Man With The Golden Voice

Frank Stiteler is famed for the quality he brought to radio sports and community endeavors

It’s not how many trophies you have in your trophy case. It’s not how many points you scored on the basketball court. And it’s not how many Halls of Fame to which you have been named.

Indeed, it’s not so much what you do, as who you are.

Take Frank Ronald Stiteler, the 73-year-old Life Leader insurance salesman and former Golden Voice of WSB Radio. Forty years ago he took his mother-in-law, Dorothy, into his home and she is still there. She will be until the day she dies.

Stiteler never lets a week go by without reading to the blind. He reads to a live crowd at the Georgia Radio Reading Service on 14th Street in Atlanta, and his broadcast reaches approximately 30,000 statewide. Blind people all over the world can pick up his readings on the internet.

If there were a human being Hall of Fame, Stiteler would be a charter member. He flew to Denver to visit with the staff and patients at the National Jewish Hospital and Asthma Center so he would have a clear picture to paint about the hospital’s needs to the Atlanta fund raising committee.

When they were mere tots, he took his children to spring baseball training. He was president and longtime council member of the Cross and Crown Lutheran Church and is now both an usher and lay reader at the Lutheran Church of the Redeemer.

Stiteler wants no awards or recognition for what he does or has done, including the 30-plus years he served on the team selection committee for the Chick-fil-A-Bowl (formerly Peach Bowl). He learned to give early in life. His mother died when he was 14, so Frank swept the floors, made the beds and cooked the evening meal. Somehow, he found time to play French horn in the Decatur High School Band.

Then he landed a summer job at a Decatur radio station (WGLS). He worked for no pay but got on the air and did play-by-play and color for Decatur High home football games. He was so impressive WGLS management put him on staff – with pay. But they couldn’t pay enough to keep him.

Stiteler literally learned to broadcast football games from the ground up. He worked the Decatur High School home games with a platform, a two-man table and two chairs. There was simply no room for Stiteler and his associate, the late Al Ciraldo, in the two-man press box. Those seats were reserved for the public address announcer and the sportswriter covering the game for the Atlanta newspaper.

So when Stiteler wasn’t at his table and chair, he was walking the sidelines, keeping up with the ball and which players were making tackles or long runs and throwing and catching passes. (The seating for broadcasters was better at the old Atlanta-Fulton County Stadium. Stiteler had a seat in the press box where he was the color analyst for the Peach Bowl for 10 years in the 1970s.)

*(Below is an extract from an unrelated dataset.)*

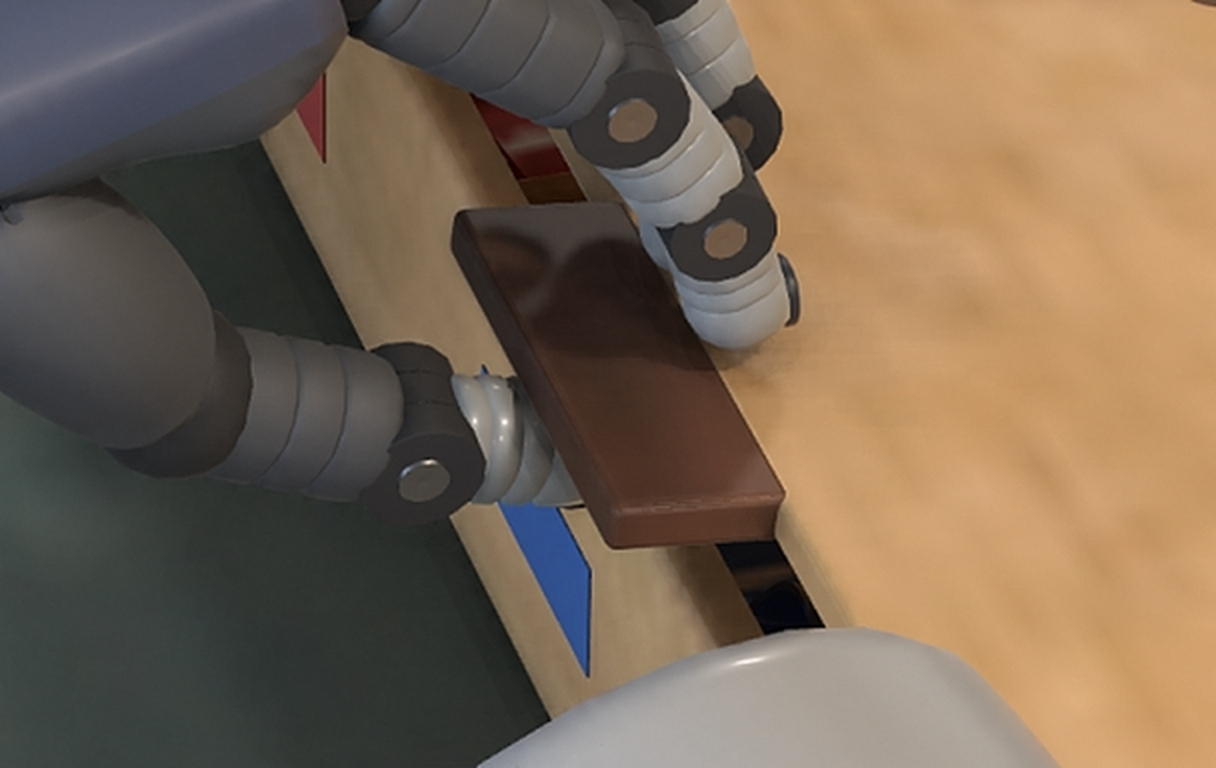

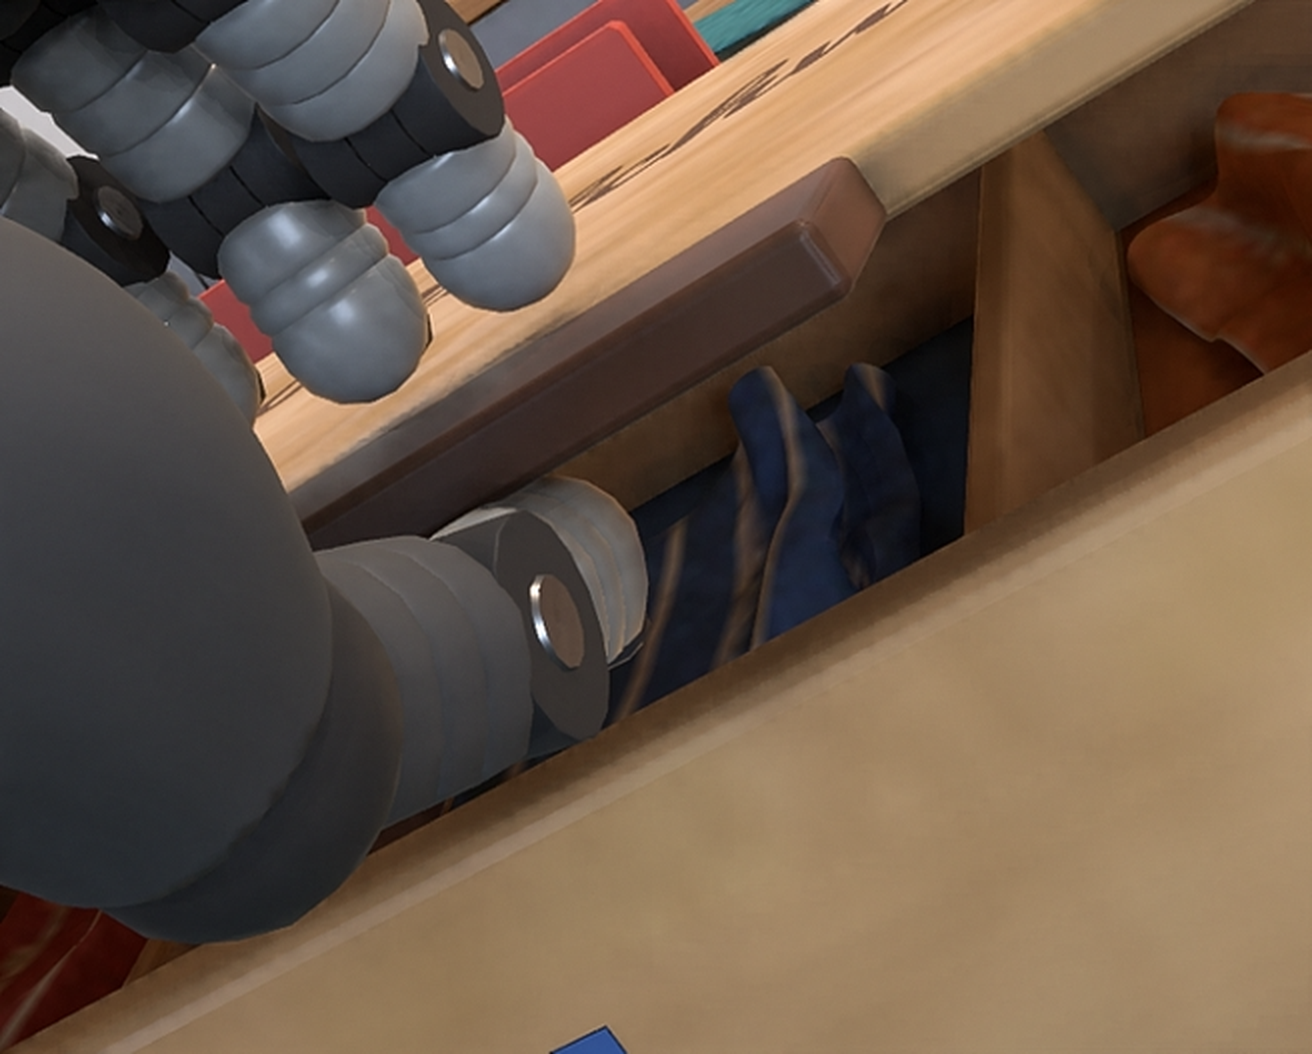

The late Elmo Ellis, then general manager of WSB Radio, heard him on the air and made him an offer he couldn’t refuse. After a six-month stint in the U.S. Army at Fort McPherson, Stiteler returned to WSB as sports director. He was the “Golden Voice” of Atlanta radio for 10 years.

Ellis thought if Stiteler were so smooth on the radio he would be a natural for radio sales.

So after 13 years of covering the top sports events in the Southeast, he moved into sales and for 13 years was a sales leader. But he never stopped giving. For 20 years he was a director of the DeKalb Touchdown Club, serving as president for three years.

Whether it is volunteering for a cause or simply befriending someone else, Stiteler has always been there.

He has been married to the former Gay Glass for 47 years. The Stitelers have three children: Ron, 46, a restaurant manager in Roanoke, Va.; Rhonda, 44, a school principal in Social Circle; and Sam, 41, a senior account manager for Environmental Stone Co. in Atlanta. Gay has antiques businesses in Alpharetta and Cobb County.